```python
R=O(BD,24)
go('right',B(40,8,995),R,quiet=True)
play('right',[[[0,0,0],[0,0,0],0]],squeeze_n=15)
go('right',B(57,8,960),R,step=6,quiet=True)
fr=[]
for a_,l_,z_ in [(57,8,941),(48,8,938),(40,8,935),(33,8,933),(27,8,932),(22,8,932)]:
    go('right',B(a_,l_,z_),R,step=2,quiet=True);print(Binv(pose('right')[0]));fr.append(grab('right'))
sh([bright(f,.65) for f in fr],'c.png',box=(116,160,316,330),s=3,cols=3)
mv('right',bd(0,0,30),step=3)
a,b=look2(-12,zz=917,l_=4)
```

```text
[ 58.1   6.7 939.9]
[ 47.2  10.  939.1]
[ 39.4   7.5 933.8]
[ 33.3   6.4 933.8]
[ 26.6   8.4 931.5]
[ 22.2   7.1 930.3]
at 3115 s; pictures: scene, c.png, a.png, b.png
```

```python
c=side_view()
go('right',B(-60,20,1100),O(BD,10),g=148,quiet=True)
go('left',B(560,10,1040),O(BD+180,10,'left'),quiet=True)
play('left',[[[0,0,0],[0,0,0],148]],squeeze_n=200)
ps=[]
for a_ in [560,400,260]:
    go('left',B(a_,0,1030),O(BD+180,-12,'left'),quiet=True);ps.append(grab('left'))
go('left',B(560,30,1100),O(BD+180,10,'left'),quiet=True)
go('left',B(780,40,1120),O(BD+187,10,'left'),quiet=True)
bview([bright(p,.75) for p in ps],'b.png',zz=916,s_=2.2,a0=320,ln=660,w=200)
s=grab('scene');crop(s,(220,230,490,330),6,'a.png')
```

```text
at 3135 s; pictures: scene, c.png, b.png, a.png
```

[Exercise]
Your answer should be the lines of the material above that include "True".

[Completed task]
go('right',B(40,8,995),R,quiet=True)
go('right',B(57,8,960),R,step=6,quiet=True)
    go('right',B(a_,l_,z_),R,step=2,quiet=True);print(Binv(pose('right')[0]));fr.append(grab('right'))
go('right',B(-60,20,1100),O(BD,10),g=148,quiet=True)
go('left',B(560,10,1040),O(BD+180,10,'left'),quiet=True)
    go('left',B(a_,0,1030),O(BD+180,-12,'left'),quiet=True);ps.append(grab('left'))
go('left',B(560,30,1100),O(BD+180,10,'left'),quiet=True)
go('left',B(780,40,1120),O(BD+187,10,'left'),quiet=True)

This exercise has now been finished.